Yeah, you picked a real inconvenient girl to lust after.

“Take the truck,” she said softly. “Keys are in the ignition.”

I barked a laugh. “That’s not how this works. I’m a soldier in the US Army, do you understand? Do you know what that means to me? It means I have to protect everyone. I don’t get to pick and choose.”

She shuddered, and I felt her pain roll all the way down her body. It rose to the surface as a deep flush she tried to hide by looking down.

“I’m done arguing, sweetheart. You wanna come get shot to hell? Be my guest. We’ll both go in and look for your sister. Just do me one favor. Stay behind me. The last thing I need is you getting us both killed.”

Of course it wouldn’t happen that way. If anyone was waiting behind a corner ready to spray us with bullets, I would be the first one hit. It wouldn’t give Della enough time to get away or defend herself, but it was all I had.

Turned out we didn’t have long to test out my theory.

Standing in the middle of the atrium was a blonde woman. Pale blonde hair, creamy skin. A nose that turned up, and a certain bearing. Regal. Elegant. She was shorter than Della, her expression harder, but I could see the family resemblance. And she was holding an automatic pistol with a comfortable grip, pointing directly at us.

Her gaze focused on me. “Arms up. No funny business.”

I raised my hands into the air.
No trouble here
. Only took a second to figure out what had happened. We’d gotten played. Della had gotten played.

She stepped forward, a stunned look on her face. “Caro?”

Caro smiled like a hostess would, welcoming but distant. “I wondered when you’d get here.”

I took advantage of their conversation, edging farther away. I moved silently—and slowly enough not to be noticed. If I could get a clean shot without attracting her attention, I’d do it. Or if the woman started shooting, I’d draw her fire away from Della so she could escape.

I just had to hope Della took the opportunity when it presented itself.
Get to the truck. Get safe.
I tried to will her the orders, but she was staring at her sister in shock.

Della shook her head, not understanding. Not believing. “What are you doing? You were hurt. I saw the picture.”

Her sister smiled indulgently. “You saw what you wanted to see.”

“You sent me your…your
nails,
” Della cried, and disgust panged in my gut. This woman was a piece of work. And Della was related to her? No wonder she had a hard time trusting people.

Caro showed us her nails, painted a shiny purple. “You mean these? Pretty, aren’t they?”

Piece of work.

Della made a disgusted sound. “You beat up a woman so I’d think you were hurt. And you…you…”

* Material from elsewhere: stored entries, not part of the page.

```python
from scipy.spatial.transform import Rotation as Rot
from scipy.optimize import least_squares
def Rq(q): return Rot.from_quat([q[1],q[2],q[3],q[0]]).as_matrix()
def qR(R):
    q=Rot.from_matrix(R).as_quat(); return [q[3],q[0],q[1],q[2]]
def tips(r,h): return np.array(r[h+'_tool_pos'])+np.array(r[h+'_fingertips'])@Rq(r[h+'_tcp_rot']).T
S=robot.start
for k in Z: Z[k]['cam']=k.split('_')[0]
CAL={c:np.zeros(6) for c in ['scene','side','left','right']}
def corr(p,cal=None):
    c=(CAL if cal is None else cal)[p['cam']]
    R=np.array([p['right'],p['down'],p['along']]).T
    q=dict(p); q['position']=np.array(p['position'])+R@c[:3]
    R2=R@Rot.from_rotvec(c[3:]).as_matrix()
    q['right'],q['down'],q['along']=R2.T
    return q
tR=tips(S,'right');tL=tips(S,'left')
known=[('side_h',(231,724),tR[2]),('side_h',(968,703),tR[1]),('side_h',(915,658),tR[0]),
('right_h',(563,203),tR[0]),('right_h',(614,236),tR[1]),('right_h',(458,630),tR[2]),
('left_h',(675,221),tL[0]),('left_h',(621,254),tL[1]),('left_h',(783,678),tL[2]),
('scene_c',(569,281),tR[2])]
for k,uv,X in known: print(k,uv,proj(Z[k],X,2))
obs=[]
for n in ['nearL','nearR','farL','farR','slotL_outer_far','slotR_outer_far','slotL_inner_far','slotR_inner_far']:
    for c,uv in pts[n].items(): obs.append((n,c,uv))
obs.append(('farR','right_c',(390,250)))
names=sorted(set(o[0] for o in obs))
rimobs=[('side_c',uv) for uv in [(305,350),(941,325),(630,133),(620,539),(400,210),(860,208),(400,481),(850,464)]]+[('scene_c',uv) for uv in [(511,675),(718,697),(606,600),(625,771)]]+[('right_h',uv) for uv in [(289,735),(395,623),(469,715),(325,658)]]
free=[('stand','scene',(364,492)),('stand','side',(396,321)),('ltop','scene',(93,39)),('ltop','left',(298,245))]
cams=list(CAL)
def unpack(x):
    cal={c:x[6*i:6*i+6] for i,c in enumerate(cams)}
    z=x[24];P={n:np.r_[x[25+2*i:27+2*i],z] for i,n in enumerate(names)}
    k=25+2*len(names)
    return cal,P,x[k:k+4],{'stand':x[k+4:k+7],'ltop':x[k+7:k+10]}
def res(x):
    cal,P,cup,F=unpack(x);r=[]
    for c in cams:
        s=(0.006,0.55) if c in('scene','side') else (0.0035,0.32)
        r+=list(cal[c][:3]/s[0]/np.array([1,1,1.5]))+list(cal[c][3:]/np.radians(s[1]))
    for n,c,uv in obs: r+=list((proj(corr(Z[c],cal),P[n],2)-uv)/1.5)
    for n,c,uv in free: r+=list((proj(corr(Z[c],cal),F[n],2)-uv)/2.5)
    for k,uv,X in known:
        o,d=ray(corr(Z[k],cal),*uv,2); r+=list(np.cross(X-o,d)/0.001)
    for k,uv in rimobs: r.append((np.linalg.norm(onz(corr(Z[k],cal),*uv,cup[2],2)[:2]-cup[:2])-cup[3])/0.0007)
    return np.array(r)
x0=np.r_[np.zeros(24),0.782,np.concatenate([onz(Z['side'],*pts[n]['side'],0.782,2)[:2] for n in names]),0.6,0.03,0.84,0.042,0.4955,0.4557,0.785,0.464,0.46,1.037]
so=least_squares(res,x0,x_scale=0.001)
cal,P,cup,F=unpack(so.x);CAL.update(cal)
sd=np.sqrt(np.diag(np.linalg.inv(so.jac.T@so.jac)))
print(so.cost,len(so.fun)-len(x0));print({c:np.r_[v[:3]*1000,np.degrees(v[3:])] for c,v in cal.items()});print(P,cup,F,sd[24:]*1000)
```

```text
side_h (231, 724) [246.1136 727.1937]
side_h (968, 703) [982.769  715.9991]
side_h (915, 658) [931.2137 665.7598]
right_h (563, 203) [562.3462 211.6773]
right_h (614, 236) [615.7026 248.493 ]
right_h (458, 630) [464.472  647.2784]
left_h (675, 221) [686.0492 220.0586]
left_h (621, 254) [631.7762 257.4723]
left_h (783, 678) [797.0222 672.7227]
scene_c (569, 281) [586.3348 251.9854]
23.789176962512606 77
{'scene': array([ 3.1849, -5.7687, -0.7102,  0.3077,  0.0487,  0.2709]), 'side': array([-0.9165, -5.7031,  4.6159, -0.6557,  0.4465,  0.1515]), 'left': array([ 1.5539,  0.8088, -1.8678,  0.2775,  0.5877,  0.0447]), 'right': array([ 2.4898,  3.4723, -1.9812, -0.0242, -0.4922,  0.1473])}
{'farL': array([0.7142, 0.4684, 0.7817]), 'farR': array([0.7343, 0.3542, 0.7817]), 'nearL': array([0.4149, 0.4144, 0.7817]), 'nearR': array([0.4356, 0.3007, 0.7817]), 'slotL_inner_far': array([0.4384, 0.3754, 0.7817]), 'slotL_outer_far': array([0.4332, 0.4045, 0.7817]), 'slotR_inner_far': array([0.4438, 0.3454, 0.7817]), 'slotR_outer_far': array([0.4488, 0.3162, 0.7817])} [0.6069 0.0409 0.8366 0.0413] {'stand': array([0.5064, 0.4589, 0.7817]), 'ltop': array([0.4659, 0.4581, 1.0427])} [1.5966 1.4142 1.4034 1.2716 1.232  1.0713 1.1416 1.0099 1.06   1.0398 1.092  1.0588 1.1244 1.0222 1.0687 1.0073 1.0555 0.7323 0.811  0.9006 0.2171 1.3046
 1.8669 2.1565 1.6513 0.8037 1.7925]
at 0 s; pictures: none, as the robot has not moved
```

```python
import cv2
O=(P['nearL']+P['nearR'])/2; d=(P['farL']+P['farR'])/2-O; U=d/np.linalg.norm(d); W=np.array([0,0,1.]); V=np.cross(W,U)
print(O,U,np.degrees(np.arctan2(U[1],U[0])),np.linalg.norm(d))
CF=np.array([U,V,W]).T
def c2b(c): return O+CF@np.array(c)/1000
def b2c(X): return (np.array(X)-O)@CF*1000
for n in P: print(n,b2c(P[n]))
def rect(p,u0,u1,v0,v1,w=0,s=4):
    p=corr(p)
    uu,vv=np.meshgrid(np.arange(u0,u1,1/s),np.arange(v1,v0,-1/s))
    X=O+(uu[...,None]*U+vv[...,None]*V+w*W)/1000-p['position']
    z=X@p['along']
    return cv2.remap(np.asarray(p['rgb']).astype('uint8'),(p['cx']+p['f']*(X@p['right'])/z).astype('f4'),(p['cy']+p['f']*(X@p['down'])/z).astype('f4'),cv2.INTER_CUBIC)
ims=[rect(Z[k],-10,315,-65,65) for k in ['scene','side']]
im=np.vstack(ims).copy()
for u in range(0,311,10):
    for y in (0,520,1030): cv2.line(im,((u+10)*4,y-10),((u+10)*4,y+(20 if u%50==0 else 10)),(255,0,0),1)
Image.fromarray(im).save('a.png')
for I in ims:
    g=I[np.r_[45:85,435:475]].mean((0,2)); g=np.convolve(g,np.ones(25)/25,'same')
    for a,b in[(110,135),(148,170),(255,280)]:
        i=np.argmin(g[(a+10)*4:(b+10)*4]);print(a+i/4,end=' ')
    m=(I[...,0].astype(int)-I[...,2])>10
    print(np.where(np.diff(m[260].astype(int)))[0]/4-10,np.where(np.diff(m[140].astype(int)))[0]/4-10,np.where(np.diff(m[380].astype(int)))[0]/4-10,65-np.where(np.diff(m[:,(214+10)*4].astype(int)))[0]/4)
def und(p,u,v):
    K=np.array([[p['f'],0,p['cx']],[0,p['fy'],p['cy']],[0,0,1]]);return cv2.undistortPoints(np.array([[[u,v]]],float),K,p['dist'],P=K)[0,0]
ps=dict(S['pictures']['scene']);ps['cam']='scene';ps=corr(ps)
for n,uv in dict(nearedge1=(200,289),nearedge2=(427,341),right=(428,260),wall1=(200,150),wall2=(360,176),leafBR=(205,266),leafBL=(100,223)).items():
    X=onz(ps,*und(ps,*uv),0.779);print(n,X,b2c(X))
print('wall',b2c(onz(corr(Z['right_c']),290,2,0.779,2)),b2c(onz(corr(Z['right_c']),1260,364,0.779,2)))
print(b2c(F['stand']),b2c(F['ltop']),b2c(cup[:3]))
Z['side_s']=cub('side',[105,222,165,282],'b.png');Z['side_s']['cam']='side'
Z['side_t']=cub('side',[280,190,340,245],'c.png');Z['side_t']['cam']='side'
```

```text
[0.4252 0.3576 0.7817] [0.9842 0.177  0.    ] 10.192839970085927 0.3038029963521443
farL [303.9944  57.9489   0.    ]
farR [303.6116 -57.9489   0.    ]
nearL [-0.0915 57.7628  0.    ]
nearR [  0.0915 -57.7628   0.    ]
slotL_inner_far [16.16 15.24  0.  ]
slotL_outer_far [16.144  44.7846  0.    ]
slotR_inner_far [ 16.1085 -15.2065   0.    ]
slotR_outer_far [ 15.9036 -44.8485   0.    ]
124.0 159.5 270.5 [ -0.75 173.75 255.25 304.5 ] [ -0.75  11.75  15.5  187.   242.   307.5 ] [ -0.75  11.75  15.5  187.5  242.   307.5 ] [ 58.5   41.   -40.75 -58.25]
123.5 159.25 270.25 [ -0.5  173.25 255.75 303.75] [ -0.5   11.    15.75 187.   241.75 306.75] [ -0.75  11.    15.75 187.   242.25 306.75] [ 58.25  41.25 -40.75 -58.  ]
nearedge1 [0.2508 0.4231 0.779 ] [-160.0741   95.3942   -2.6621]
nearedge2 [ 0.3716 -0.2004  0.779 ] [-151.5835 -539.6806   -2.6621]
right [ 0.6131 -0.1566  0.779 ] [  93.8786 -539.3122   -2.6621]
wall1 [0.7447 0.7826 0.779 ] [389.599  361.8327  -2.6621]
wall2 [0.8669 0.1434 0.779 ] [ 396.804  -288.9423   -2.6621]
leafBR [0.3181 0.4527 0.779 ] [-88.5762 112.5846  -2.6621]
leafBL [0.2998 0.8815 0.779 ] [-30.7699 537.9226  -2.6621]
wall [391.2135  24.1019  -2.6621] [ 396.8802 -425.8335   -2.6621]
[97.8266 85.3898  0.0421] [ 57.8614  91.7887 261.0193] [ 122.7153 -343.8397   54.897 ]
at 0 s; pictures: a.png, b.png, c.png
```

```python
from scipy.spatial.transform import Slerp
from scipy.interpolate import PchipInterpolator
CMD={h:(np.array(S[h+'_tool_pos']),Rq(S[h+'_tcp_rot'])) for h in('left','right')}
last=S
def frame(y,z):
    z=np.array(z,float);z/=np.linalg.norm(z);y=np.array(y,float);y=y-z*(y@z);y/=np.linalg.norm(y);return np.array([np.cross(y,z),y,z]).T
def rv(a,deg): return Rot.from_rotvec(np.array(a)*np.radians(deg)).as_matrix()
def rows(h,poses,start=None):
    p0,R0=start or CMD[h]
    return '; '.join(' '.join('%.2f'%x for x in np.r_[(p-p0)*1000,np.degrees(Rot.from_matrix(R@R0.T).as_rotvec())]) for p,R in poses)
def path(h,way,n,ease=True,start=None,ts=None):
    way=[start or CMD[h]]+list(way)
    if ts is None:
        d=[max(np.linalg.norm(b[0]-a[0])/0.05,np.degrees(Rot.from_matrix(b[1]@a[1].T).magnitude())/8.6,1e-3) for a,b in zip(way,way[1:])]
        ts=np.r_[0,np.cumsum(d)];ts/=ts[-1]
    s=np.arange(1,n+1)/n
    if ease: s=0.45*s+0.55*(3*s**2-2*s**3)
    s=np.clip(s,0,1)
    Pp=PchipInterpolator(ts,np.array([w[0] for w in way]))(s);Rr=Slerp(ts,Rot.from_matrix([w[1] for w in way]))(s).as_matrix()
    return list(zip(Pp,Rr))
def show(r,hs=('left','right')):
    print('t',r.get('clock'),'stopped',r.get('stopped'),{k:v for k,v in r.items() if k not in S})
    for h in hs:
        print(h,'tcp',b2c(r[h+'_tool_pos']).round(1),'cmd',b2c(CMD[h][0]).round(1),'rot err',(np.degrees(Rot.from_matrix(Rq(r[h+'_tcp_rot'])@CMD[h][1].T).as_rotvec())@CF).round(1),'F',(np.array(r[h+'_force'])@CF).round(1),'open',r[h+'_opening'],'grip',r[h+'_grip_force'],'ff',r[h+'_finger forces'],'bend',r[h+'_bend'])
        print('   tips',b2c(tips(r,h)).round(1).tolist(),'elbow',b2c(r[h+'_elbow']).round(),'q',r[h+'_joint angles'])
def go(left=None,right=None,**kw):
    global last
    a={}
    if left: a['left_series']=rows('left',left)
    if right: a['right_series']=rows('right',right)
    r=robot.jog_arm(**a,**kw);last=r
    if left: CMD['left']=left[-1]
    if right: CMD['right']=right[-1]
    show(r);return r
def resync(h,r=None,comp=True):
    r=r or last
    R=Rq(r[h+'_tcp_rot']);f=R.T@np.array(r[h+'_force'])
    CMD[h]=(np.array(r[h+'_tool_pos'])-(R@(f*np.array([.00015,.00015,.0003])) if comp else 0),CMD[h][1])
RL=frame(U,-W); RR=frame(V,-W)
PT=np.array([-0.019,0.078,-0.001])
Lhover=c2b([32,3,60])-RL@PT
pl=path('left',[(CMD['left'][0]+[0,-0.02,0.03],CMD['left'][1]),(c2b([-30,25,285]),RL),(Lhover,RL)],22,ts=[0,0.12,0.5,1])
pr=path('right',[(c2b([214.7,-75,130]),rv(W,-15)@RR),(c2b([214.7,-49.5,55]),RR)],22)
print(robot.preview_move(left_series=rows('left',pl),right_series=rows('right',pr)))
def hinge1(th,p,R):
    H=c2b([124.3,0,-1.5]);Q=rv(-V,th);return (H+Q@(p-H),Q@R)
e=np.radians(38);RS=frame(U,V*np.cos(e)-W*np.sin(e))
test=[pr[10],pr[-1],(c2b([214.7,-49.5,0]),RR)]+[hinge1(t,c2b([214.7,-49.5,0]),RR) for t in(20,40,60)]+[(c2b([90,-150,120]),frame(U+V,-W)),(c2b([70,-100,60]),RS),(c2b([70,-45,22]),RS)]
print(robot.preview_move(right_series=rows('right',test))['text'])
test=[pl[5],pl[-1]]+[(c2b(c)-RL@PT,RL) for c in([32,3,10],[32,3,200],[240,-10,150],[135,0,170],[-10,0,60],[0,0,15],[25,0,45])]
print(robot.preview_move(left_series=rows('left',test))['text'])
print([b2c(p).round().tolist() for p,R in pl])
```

“Tore off her fingernails? Not me personally, but that’s the general idea. If it makes you feel any better, the girl was dead by the time that happened. Stone-cold.”

Della clapped a hand over her mouth. She got herself under control with visible effort. “No, that
doesn’t
make me feel better. You’re sick. I can’t believe I was worried about you.”

“I can. The little martyr girl always running to save me. You kept doing it over and over again when no one asked you to. I knew you’d do it if we
did
ask.”

“We?” Della asked.

“Me and Dmitri. Well, I suppose it’s just me now. You did kill him out there, right?”

“Yeah.” Della’s voice was hollow. “I think you’re all caught up.”

I hated the defeated look on her face. It was worse than her quiet acceptance when I’d walked up to her. I could have killed her then. Someone like Dmitri, the kind of man she was used to, would have done just that. But she hadn’t protected herself. She hadn’t even cowered. She’d accepted her death as her due, but this was even worse—like she’d just realized she was all alone in the world.

“Took you long enough, little sister. For a second I thought you might not come through.”

Della hesitated, looking lost. “I didn’t—I couldn’t—”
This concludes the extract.